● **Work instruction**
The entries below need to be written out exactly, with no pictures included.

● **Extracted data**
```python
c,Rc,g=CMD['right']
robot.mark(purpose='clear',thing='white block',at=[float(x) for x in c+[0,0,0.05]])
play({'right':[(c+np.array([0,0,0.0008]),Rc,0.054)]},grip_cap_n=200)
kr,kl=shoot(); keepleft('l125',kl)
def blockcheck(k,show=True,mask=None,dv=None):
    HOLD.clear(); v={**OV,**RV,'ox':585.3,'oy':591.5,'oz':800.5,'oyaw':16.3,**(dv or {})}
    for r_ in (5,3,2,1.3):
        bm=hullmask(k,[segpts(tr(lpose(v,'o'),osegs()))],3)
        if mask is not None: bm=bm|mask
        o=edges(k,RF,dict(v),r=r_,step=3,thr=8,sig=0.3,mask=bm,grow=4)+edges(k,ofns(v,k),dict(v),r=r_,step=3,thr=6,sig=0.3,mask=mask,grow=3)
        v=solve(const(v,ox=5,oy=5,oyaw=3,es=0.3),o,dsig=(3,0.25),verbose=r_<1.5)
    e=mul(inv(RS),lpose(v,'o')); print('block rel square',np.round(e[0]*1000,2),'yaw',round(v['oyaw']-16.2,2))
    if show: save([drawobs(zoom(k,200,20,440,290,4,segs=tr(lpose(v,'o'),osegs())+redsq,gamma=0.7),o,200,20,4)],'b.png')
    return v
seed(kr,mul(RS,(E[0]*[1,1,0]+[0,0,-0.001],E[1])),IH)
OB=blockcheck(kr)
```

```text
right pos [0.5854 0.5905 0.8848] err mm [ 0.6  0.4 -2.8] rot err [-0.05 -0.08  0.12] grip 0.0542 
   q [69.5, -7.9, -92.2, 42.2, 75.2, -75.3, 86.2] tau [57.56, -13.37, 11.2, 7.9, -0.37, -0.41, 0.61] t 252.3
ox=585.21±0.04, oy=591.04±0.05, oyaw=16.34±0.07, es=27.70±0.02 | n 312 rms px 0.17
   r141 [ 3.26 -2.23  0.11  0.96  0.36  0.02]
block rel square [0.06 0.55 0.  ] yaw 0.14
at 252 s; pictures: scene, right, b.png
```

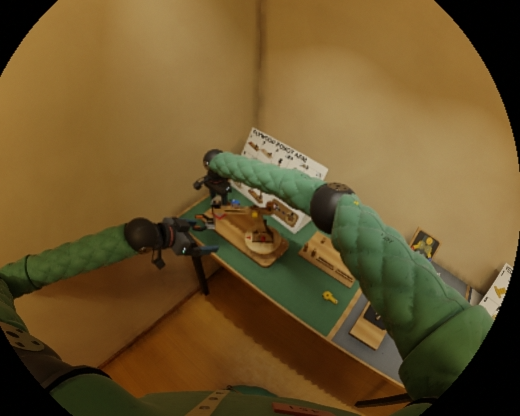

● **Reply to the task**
```python
c,Rc,g=CMD['right']
robot.mark(purpose='clear',thing='white block',at=[float(x) for x in c+[0,0,0.05]])
play({'right':[(c+np.array([0,0,0.0008]),Rc,0.054)]},grip_cap_n=200)
kr,kl=shoot(); keepleft('l125',kl)
def blockcheck(k,show=True,mask=None,dv=None):
    HOLD.clear(); v={**OV,**RV,'ox':585.3,'oy':591.5,'oz':800.5,'oyaw':16.3,**(dv or {})}
    for r_ in (5,3,2,1.3):
        bm=hullmask(k,[segpts(tr(lpose(v,'o'),osegs()))],3)
        if mask is not None: bm=bm|mask
        o=edges(k,RF,dict(v),r=r_,step=3,thr=8,sig=0.3,mask=bm,grow=4)+edges(k,ofns(v,k),dict(v),r=r_,step=3,thr=6,sig=0.3,mask=mask,grow=3)
        v=solve(const(v,ox=5,oy=5,oyaw=3,es=0.3),o,dsig=(3,0.25),verbose=r_<1.5)
    e=mul(inv(RS),lpose(v,'o')); print('block rel square',np.round(e[0]*1000,2),'yaw',round(v['oyaw']-16.2,2))
    if show: save([drawobs(zoom(k,200,20,440,290,4,segs=tr(lpose(v,'o'),osegs())+redsq,gamma=0.7),o,200,20,4)],'b.png')
    return v
seed(kr,mul(RS,(E[0]*[1,1,0]+[0,0,-0.001],E[1])),IH)
OB=blockcheck(kr)
```

```text
right pos [0.5854 0.5905 0.8848] err mm [ 0.6  0.4 -2.8] rot err [-0.05 -0.08  0.12] grip 0.0542 
   q [69.5, -7.9, -92.2, 42.2, 75.2, -75.3, 86.2] tau [57.56, -13.37, 11.2, 7.9, -0.37, -0.41, 0.61] t 252.3
ox=585.21±0.04, oy=591.04±0.05, oyaw=16.34±0.07, es=27.70±0.02 | n 312 rms px 0.17
   r141 [ 3.26 -2.23  0.11  0.96  0.36  0.02]
block rel square [0.06 0.55 0.  ] yaw 0.14
at 252 s; pictures: scene, right, b.png
```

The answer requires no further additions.